Nosferatu, the vampire in the Murnau film is considered an embodiment of evil, evoking fear and horror. And the cartoon definitely paints Netanyahu in a similar light. But in the context of the wanton killing of over 30,000 people, over 12,000 of them children, and the prospect of thousands more dead in an assault on Rafah, the caricature should be within the ambit of allowable criticism.
The defenders of Israel and the vigilantes against antisemitism insist on presenting us with a false binary. To them, discrimination against Jews does not exist on a continuum, with bad jokes or shallow stereotypes at one end and Treblinka at the other end. They want to force us to declare every disparagement of Jews or Israel as antisemitic. Everything is next door to the gas chamber. If we disagree, we are worse than Nazis.
But we must resist buying into this framing of the question, one that implores us to “join in denouncing this grotesque cartoon or you are a traitor to the Jewish people and a friend of Hamas.” Something can be obtuse or crude or perhaps even counterproductive without being susceptible to the label of antisemitic.

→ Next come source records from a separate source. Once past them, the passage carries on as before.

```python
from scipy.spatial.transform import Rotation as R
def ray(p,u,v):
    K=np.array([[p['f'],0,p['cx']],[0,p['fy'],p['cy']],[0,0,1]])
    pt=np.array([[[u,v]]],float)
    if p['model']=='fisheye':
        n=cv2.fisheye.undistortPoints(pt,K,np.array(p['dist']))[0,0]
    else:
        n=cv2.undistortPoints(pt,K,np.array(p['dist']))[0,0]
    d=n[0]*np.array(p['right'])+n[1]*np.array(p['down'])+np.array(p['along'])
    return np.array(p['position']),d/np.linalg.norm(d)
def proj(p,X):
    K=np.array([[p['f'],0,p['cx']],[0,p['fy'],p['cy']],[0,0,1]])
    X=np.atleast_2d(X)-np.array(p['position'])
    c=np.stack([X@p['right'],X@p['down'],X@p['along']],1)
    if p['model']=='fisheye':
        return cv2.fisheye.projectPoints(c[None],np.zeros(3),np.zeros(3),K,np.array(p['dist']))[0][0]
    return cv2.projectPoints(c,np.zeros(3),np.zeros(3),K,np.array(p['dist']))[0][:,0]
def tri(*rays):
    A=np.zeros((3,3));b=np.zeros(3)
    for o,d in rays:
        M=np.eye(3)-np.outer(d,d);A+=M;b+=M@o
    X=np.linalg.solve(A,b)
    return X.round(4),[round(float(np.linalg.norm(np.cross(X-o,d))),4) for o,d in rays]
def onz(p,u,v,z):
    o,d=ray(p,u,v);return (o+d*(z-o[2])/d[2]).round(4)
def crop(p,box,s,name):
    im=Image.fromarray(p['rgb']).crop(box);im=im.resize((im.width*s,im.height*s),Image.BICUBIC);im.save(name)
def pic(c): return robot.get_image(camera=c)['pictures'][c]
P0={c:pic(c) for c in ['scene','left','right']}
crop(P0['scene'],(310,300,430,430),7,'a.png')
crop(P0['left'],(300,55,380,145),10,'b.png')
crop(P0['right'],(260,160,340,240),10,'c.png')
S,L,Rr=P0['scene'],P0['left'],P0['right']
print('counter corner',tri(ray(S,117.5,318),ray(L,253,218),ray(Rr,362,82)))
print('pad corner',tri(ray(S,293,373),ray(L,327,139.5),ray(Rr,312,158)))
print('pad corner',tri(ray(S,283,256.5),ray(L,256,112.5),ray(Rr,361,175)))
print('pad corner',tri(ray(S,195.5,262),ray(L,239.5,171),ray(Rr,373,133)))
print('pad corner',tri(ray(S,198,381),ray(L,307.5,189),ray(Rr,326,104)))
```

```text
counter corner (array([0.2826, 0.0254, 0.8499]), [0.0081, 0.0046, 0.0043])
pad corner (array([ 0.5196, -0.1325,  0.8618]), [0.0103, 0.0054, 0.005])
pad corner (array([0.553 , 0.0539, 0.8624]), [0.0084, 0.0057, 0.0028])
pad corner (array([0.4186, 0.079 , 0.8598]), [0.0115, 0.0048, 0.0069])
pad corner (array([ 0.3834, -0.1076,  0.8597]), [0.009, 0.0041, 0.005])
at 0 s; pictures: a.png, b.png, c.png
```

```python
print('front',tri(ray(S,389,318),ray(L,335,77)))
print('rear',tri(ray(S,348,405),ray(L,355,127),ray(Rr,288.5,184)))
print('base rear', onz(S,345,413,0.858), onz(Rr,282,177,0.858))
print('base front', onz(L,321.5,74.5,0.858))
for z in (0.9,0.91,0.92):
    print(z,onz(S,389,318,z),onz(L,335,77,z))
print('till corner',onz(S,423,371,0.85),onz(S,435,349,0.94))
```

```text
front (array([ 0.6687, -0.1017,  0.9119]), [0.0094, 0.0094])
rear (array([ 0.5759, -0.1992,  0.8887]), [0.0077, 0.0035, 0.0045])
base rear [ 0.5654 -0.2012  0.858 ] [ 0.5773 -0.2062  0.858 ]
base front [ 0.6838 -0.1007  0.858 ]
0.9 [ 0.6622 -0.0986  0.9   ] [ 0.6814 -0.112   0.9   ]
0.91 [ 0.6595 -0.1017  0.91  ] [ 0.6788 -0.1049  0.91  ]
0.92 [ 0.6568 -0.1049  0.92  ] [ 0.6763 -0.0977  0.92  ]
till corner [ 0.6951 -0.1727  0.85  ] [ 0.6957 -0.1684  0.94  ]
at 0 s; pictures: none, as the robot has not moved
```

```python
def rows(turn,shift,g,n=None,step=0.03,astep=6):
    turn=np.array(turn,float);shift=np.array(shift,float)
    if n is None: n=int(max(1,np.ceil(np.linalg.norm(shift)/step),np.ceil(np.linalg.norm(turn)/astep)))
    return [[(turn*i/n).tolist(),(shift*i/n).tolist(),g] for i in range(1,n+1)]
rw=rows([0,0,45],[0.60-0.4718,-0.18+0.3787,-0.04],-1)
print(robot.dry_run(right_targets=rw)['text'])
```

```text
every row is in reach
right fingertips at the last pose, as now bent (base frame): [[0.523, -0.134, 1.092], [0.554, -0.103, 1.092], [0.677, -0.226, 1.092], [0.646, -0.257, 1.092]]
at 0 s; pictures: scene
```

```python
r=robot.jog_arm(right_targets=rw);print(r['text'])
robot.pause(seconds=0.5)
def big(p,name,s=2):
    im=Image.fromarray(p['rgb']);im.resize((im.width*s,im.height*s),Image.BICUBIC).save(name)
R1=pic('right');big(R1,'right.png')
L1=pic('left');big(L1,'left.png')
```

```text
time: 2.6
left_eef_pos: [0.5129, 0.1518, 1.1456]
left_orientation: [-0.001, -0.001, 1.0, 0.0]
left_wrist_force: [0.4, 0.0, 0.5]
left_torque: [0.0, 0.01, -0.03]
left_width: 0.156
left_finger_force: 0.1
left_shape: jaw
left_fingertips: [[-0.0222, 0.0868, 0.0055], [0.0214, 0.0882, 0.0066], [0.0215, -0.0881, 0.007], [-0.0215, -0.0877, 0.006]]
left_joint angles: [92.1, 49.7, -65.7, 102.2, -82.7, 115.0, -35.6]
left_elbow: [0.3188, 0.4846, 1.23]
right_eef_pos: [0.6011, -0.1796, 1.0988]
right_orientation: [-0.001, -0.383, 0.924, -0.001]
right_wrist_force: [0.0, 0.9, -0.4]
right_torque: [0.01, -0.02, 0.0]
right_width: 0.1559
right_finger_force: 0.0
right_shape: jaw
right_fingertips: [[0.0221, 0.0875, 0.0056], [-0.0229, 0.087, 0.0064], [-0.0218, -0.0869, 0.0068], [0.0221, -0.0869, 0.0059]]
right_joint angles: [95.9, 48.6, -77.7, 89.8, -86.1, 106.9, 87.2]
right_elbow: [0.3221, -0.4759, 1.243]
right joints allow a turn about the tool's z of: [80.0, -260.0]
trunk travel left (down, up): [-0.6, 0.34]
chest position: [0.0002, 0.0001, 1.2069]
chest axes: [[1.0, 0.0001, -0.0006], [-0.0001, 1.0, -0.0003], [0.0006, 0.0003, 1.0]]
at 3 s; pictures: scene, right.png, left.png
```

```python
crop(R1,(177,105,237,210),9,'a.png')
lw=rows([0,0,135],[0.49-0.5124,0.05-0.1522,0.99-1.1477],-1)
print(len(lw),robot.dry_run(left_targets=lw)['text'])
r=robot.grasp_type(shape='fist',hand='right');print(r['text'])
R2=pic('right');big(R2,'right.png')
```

British historian Stephen Beller puts it succinctly regarding the promiscuous use of “antisemitic”:
“…[Accusations of antisemitism are] rhetorically very powerful because as soon as you label someone antisemitic you can dismiss them and their arguments as irrational, as insane, and hence, they do not have to be taken seriously, or alternatively, have to be taken extremely seriously as a threat not only to Jews but to the whole of society and humanity. It can serve as a political ‘magic wand’…
“…If you call someone an antisemite, you are, in effect, associating them with the Holocaust – that is the nuclear option of political rhetoric.”
Champions of social justice must strongly resist the political “magic wand” and the spell it is designed to cast. If the net of antisemitism accusation is spread so widely that practically everything is antisemitic, then nothing is antisemitic. •
This article is the personal opinion of the author alone and does not necessarily represent the views of Independent Jewish Voices Canada, of which the author is a member.